Professor Siegel Weekly Commentary Archive
Tech Stocks: Head Fake or Value Shift?
April 22, 2024
Senior Economist to WisdomTree and Emeritus Professor of Finance at The Wharton School of the University of Pennsylvania
The market is experiencing a healthy pullback as rate cut expectations are pushed back. We're on the cusp of the quiet period before the May 1st meeting, and all eyes were on Jay Powell's latest remarks. Despite a seemingly hawkish tone, he emphasized the Federal Reserve’s (Fed's) dual mandate and signaled a readiness to adjust rates if the labor market weakens, as long as inflation doesn't worsen. This pragmatic approach is encouraging.
Fed funds futures suggest diminished rate hike expectations, hovering around a single cut this year. I believe we will get more than what's currently priced in. The Personal Consumption Expenditure (PCE) Price Index deflator is on the horizon, and I anticipate it will not be high. We're inching closer to the Fed's target for inflation, and I expect a dip in inflation to a three-year low on the core PCE index this week.
The narrative on the Consumer Price Index (CPI) should also improve, thanks to easing shelter costs and insurance premiums. With the Fed’s long-term neutral rate indicated at 2.6%, and current rates more than double that, there's ample room for cuts.

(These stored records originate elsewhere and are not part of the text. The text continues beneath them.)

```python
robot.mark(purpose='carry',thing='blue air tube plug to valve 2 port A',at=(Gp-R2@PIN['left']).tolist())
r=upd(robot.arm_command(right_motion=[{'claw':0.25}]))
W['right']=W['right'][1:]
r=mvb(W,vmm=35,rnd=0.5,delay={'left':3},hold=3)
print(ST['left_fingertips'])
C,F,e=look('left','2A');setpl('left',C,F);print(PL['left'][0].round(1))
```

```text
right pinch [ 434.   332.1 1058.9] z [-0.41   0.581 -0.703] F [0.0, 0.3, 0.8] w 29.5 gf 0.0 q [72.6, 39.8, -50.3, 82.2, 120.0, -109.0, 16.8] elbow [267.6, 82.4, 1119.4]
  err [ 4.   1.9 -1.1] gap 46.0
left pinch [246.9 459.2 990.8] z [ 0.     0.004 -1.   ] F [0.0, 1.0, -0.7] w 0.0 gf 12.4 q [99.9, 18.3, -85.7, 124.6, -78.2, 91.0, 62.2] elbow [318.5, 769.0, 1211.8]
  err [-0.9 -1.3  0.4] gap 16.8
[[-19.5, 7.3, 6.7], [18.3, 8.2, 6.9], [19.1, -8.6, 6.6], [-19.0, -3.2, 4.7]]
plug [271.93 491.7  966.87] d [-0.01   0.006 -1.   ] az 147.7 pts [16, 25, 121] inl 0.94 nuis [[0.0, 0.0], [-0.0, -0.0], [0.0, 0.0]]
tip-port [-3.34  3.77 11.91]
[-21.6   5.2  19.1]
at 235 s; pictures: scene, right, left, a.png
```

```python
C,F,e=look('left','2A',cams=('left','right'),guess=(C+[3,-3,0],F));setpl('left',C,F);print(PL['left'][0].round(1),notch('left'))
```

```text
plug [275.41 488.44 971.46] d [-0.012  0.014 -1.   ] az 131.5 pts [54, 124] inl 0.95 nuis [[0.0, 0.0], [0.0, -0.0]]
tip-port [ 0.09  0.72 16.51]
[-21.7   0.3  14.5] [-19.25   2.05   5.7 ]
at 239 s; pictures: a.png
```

The real economic data showed retail sales as very strong, dispelling any notions of a slowdown which prompted upward gross domestic product (GDP) forecast revisions. Housing starts presented a rare dip in an otherwise steady data stream, including jobless claims maintaining a stable trend. Manufacturing reports hint at a resurgence, also suggesting underlying economic strength.
Geopolitical developments brought some relief, with signs of de-escalation in Middle Eastern tensions and a consequent dip in oil prices.

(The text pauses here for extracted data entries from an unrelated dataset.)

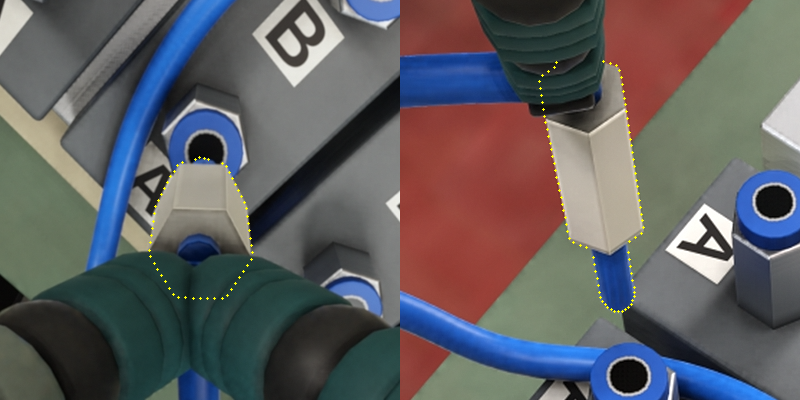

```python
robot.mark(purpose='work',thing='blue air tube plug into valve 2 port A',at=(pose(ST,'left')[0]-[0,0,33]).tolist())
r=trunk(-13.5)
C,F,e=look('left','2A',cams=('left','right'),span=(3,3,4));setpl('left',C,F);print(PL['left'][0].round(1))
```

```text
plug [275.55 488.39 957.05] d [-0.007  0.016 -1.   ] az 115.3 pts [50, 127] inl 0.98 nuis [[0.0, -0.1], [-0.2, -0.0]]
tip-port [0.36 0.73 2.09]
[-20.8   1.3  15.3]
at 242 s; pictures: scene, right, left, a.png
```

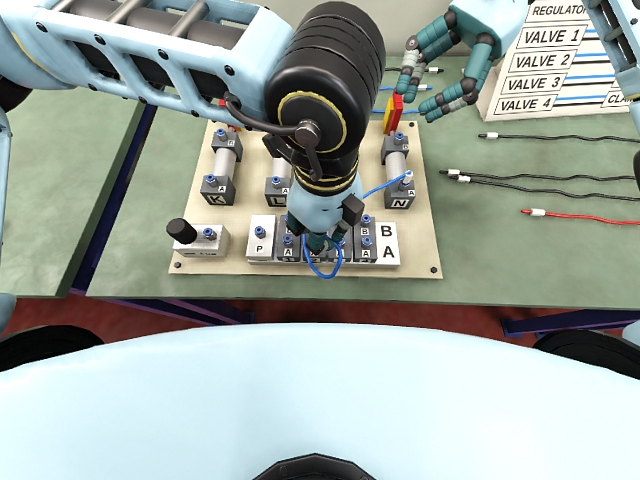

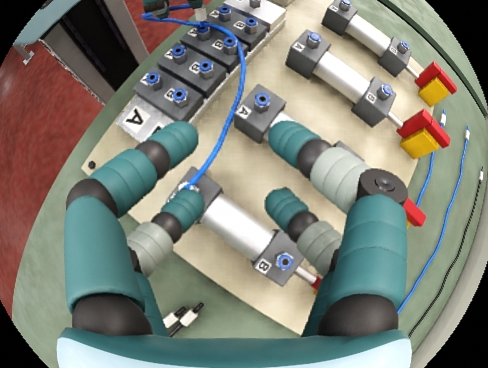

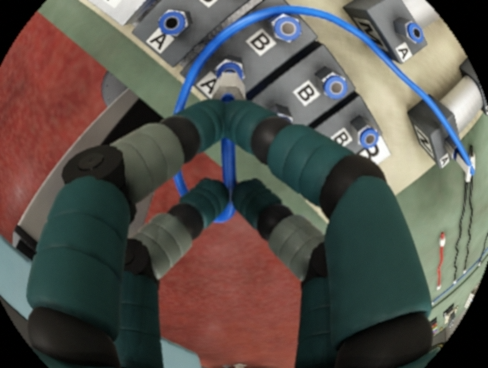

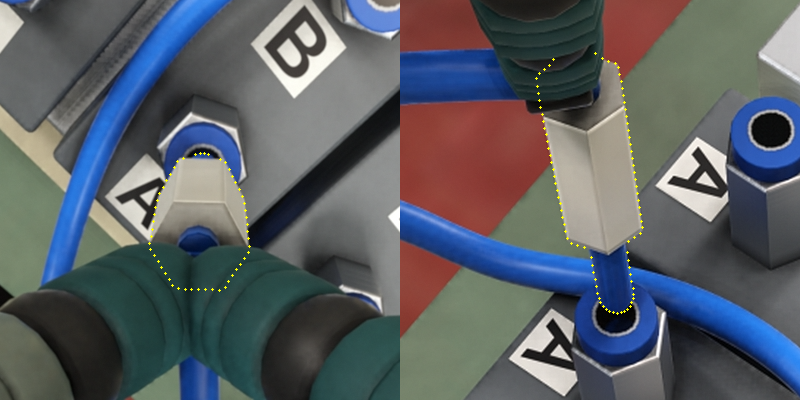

This week, we look to the PCE deflator, durable goods orders, and the first estimate of Q1 GDP, which I expect to be in the high twos or perhaps over three as a result of the retail sales data. Additionally, an uptick in bank deposits may be reflected in the M2 money supply, data that I am monitoring closely.
On Friday, tech stocks and the Magnificent Seven suffered a severe downturn. The Russell 1000 Value Index rose relative to the Russell 1000 Growth by over 2.5%, the largest one-day change in three and a half years. Does this signal a shift to value, or just a “head fake” as has occurred so often in the past? It’s too early to know. Despite the tech downturn, value has still greatly underperformed growth since the COVID-19 pandemic. Notwithstanding, I regard the resulting weakness as a healthy pullback, and expect the market to move to new highs.
But my short-term view, the near-term inflation outlook appears to be under control, with a trend towards moderation and the recent pullback from the high’s leading to a healthy correction for the market.